She decided to enroll her 6-year-old daughter, Aracely, in Triad International Studies Academy (TISA). In its first year, the school would serve preschool through second grade. She planned to enroll her 9-year-old son, Joel, when the school expanded to higher grades.
Aracely flourished at TISA. Garcia marveled that her daughter was soon counting in both Spanish and Chinese, and credited her swift academic progress and close friendships to TISA’s small class sizes. Aracely’s first-grade class had only 12 students; the entire school had only 45. “I think she does better in that type of environment,” Garcia said.
While the school’s modest enrollment seemed like a benefit to Garcia, it set off alarm bells in Raleigh. Charter schools like TISA—privately run, but publicly funded—must have 80 or more students under North Carolina law.
Most state funding is awarded on a per-pupil basis, and real estate costs—not covered by a state allocation—can be hefty, making it difficult for even charter schools with more students to remain solvent.
TISA seemed at risk of buckling under the financial pressure, facing an acute version of the challenges that have begun to slow growth in the once-booming charter school sector. At the same time, its management was pushing the bounds on conflicts of interest.
After learning about TISA’s low enrollment, the state Charter School Review Board summoned school leaders to their October 6 meeting. The board has the responsibility to shut down schools that fail to meet the state minimum, but broad leeway to set terms and make exceptions.
TISA’s board chair, Chaowei Zhu, fielded the state board members’ questions. He largely blamed construction delays.

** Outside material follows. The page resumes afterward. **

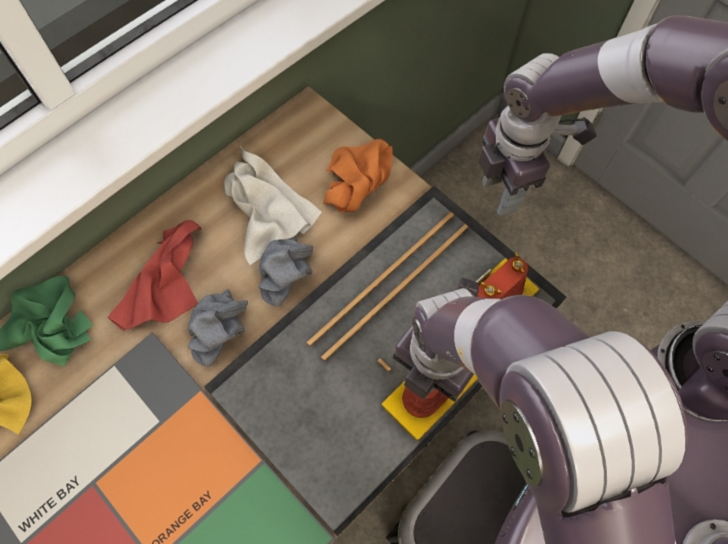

The plan to renovate a former church and install modular classrooms on the property had hit one obstacle after another, said Zhu, who is assistant dean for global initiatives at Wake Forest University’s Graduate School of Arts and Sciences. By mid-August, school leaders were on Plan C: putting all the kids in the auditorium until the renovations were finished. Two days before the start of the school year, parents arrived at an open house and found the parking lot a muddy mess. Zhu said that while he was directing traffic that rainy evening, he overheard parents saying that the school wasn’t ready.

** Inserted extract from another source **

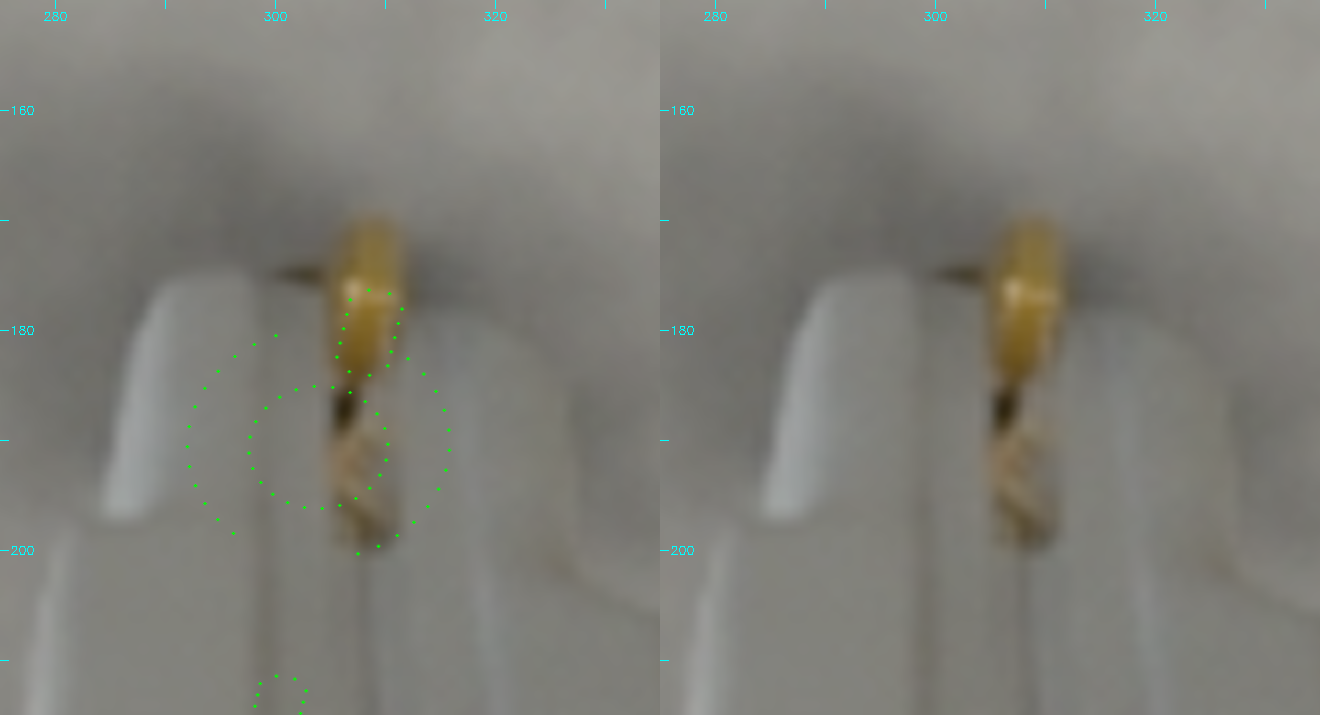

Zhu’s wife, Junlan Li, a veteran educator and TISA’s principal, also told the board that an incident inside the school during the open house did perhaps even more damage. A child with autism hit several other students, she said. The child’s parents had not disclosed the child’s needs, so the school was unprepared.

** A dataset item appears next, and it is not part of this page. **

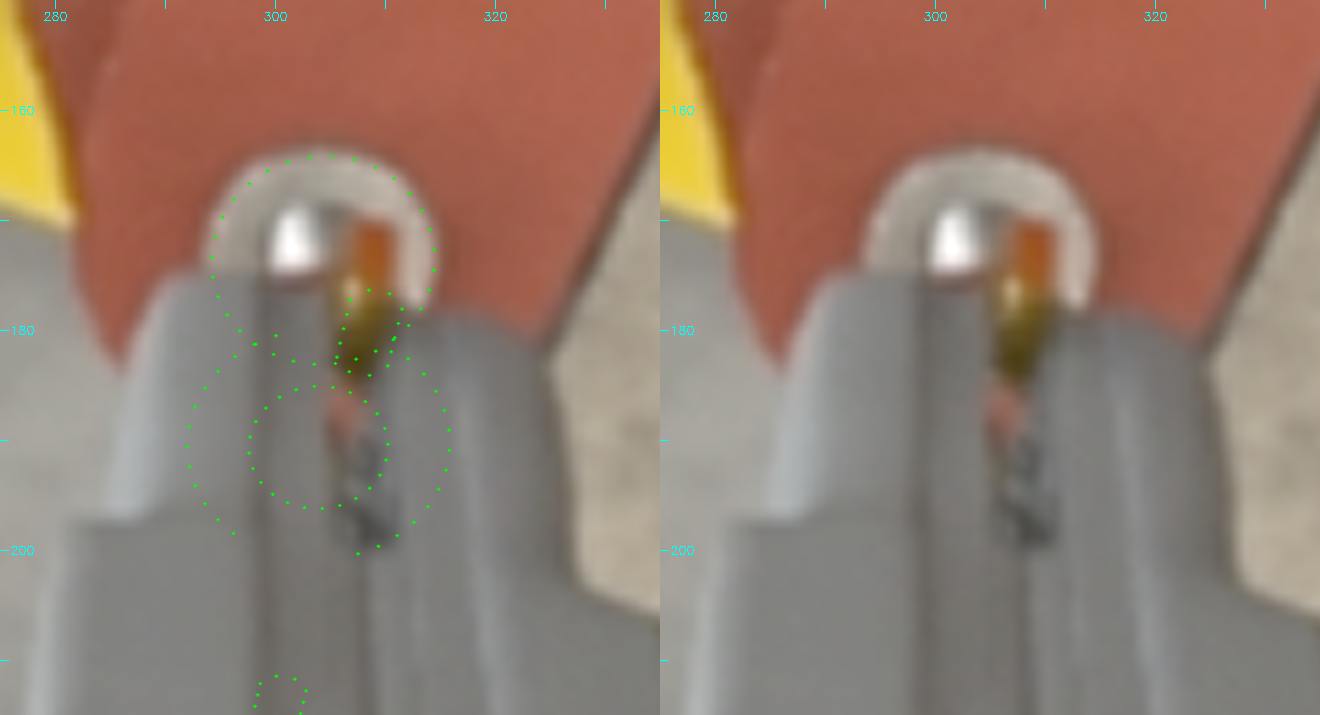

TISA had projected 144 students in its first year. Roughly 90 attended the open house, but only about half that showed up on the first day.
Zhu and Li tried several arguments to persuade the Charter School Review Board to let their school stay open. They pointed out that state law allows the board to grant exemptions from the minimum enrollment if there is a “compelling reason.” In this case, TISA’s leaders said, the reason was the school’s “unique student population”—almost a third of students had a disability or other need for specialized education.
Zhu described aggressive marketing plans and a commitment from the school’s landlord to defer rent, which would allow them to break even with just 50 students. He requested that the board delay closing the school until next summer even if a waiver was ruled out. “If there’s any way you think we can continue, we’d love to give it a try,” Zhu said.
Bruce Friend, the charter board’s chair, said he was skeptical that TISA could boost enrollment substantially so far into the school year. “I’m just gonna be honest with you,” said Friend, who is head of school at Pine Springs Preparatory Academy, one of North Carolina’s largest charter schools. “Your track record doesn’t suggest that that’s going to happen.”
Friend moved to revoke the school’s charter, effective at the end of December. The board, made up largely of people with experience founding or operating charter schools, voted unanimously in support.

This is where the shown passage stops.